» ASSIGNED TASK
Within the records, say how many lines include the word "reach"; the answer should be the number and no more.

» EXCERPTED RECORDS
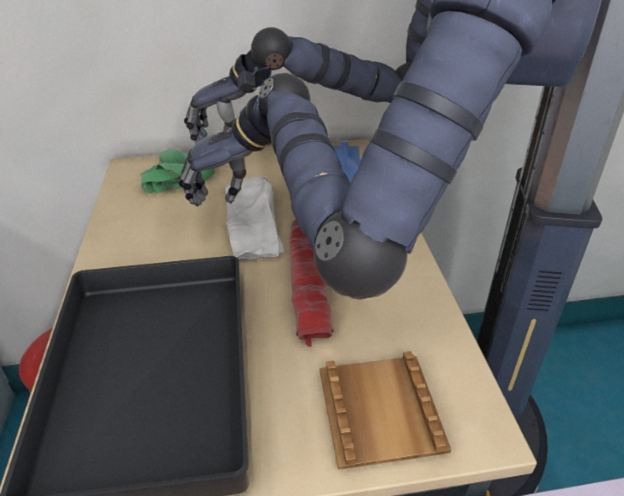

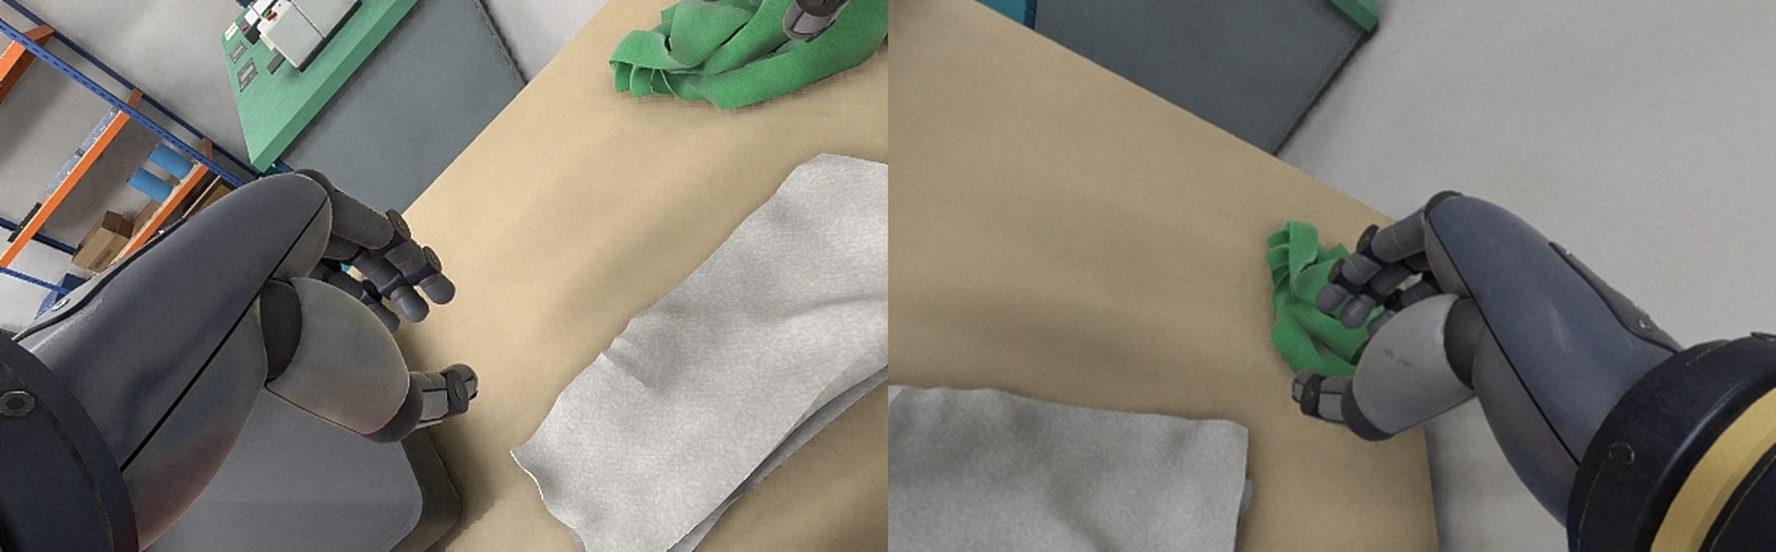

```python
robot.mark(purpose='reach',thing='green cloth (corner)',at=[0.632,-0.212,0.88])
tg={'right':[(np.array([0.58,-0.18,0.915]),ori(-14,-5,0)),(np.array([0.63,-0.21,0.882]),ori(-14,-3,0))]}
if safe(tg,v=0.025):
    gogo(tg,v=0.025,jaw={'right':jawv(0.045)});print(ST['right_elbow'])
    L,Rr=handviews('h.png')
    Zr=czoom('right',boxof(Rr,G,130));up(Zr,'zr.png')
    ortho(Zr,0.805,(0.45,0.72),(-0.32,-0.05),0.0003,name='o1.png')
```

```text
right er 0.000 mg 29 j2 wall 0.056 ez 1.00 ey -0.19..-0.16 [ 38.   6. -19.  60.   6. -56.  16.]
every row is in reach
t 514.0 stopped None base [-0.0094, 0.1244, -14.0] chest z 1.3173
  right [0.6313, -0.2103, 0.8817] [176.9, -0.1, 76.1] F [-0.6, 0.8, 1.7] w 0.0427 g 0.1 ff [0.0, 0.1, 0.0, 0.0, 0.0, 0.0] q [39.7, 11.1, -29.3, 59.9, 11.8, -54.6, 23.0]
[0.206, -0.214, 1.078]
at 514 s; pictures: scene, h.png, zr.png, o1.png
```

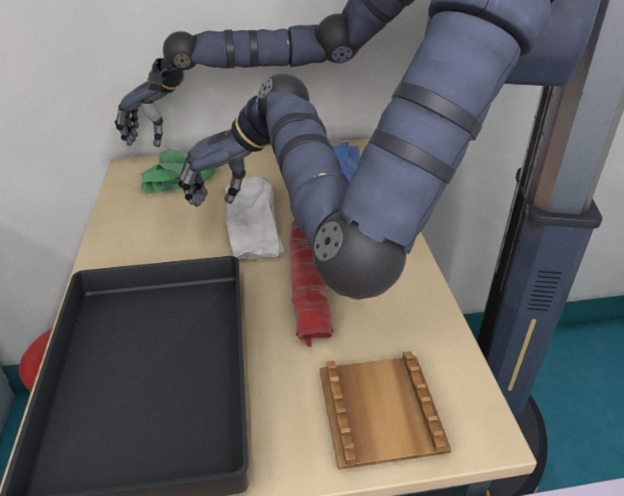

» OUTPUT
2